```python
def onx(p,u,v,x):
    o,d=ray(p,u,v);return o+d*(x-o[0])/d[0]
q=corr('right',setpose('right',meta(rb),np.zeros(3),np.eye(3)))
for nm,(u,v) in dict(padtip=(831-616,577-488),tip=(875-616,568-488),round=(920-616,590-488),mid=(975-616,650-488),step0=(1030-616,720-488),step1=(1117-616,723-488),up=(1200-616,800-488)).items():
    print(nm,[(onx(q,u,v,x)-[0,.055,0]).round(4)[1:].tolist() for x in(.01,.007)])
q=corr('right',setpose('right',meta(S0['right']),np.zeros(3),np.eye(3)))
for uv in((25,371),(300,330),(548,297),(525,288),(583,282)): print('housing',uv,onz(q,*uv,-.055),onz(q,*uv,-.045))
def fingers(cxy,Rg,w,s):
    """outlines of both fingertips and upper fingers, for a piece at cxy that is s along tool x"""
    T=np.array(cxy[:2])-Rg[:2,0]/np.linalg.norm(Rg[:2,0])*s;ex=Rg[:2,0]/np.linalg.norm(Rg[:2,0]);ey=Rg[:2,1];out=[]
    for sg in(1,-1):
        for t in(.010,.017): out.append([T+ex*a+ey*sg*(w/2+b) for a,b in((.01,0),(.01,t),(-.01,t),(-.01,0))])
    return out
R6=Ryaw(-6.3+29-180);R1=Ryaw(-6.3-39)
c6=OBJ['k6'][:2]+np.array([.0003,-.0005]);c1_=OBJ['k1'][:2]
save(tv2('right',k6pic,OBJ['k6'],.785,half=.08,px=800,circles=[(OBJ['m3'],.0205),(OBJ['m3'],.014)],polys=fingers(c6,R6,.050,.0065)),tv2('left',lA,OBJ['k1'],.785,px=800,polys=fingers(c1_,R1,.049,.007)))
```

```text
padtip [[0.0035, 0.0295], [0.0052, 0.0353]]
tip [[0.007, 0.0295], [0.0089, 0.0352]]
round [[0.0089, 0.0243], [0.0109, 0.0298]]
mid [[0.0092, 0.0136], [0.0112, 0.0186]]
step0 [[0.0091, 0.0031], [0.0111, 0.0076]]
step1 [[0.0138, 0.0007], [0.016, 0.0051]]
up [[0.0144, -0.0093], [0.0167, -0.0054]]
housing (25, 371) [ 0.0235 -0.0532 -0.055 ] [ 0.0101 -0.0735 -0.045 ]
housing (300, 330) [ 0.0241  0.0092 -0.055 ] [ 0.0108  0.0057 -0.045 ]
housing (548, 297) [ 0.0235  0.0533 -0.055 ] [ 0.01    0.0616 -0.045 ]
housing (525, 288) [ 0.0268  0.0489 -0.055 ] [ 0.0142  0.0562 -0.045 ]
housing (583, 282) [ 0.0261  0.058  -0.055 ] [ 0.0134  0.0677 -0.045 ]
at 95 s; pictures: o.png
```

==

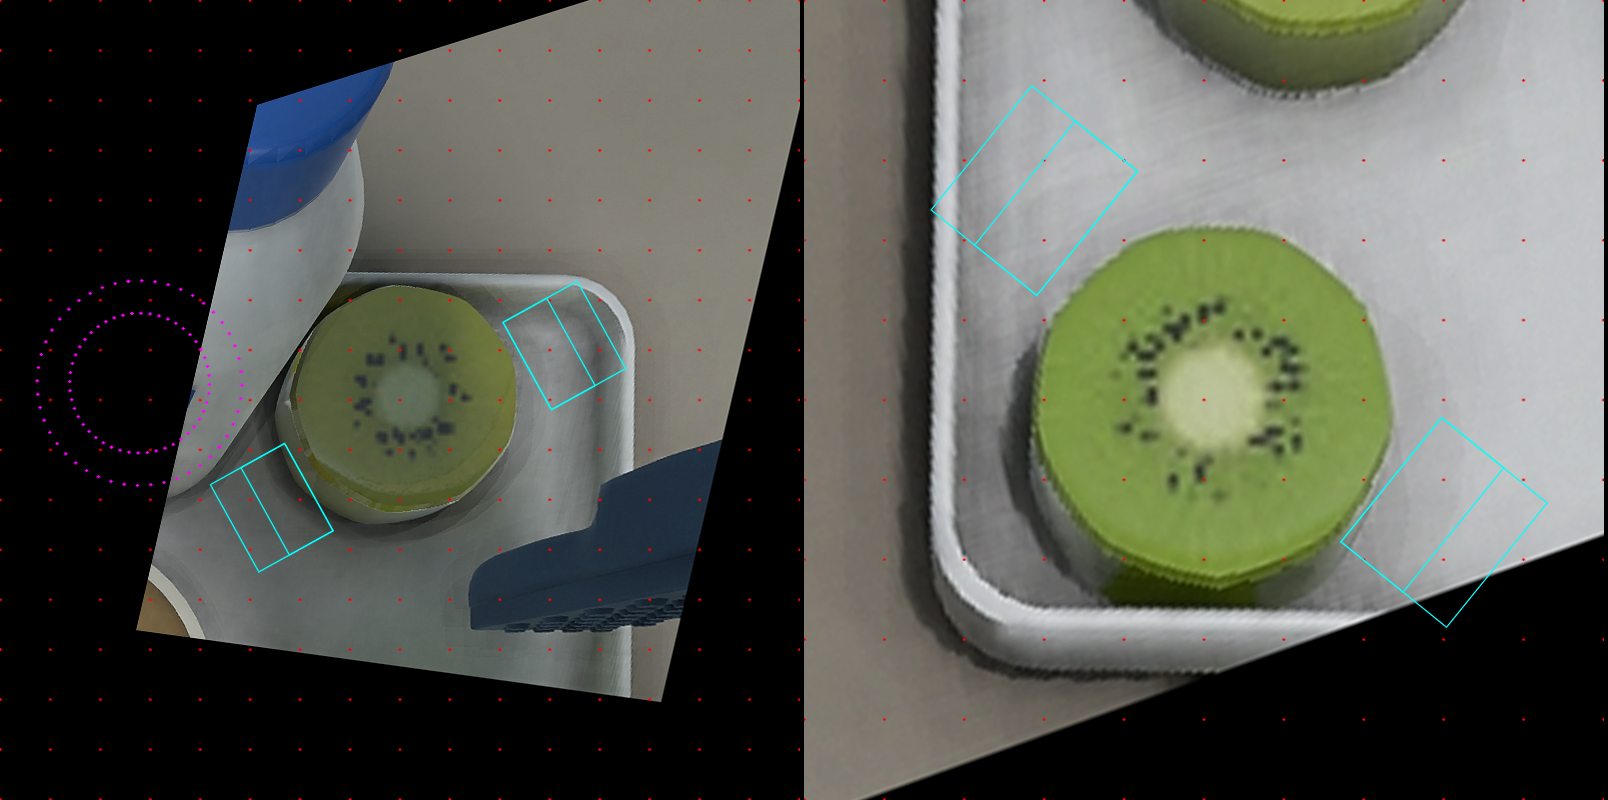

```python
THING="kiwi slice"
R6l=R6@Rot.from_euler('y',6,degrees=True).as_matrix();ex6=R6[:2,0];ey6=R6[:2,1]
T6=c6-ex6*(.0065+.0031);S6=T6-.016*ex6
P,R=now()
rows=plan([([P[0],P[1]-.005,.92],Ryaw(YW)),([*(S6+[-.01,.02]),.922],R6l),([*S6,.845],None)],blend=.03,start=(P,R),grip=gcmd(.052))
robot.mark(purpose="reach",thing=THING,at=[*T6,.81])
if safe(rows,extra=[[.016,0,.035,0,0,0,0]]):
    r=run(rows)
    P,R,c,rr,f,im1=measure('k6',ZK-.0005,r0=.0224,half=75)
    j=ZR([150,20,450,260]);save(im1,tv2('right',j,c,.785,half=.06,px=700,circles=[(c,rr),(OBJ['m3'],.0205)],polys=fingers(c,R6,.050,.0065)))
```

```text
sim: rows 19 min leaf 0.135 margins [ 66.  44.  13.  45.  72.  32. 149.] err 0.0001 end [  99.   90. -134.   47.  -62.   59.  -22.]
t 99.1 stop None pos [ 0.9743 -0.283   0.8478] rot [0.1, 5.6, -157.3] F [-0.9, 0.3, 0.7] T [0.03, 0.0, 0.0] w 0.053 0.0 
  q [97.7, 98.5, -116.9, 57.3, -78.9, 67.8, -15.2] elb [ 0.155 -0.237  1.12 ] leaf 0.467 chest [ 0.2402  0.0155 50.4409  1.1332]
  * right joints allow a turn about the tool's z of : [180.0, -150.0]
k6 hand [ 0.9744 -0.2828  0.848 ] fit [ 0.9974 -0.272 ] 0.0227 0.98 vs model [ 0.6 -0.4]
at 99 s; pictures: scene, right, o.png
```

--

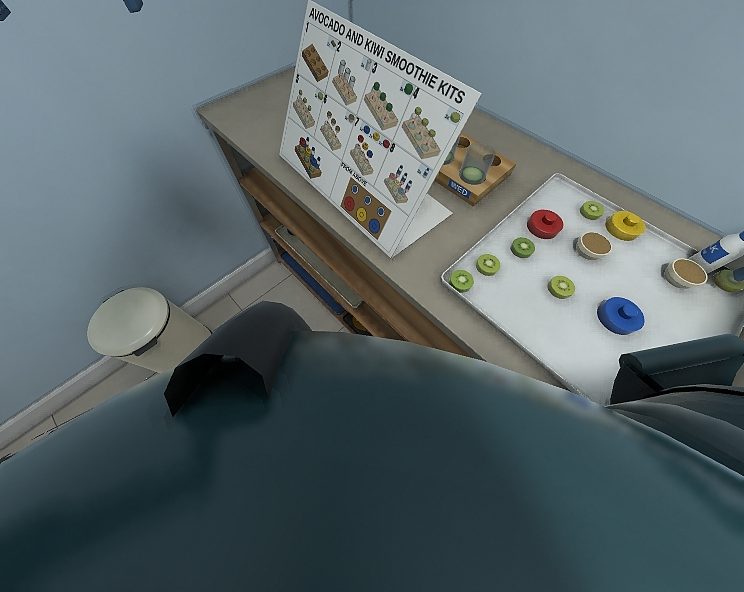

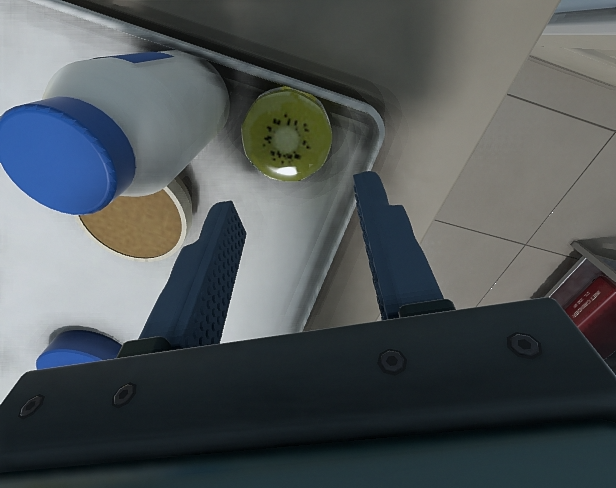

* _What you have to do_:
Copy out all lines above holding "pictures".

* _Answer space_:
at 95 s; pictures: o.png
at 99 s; pictures: scene, right, o.png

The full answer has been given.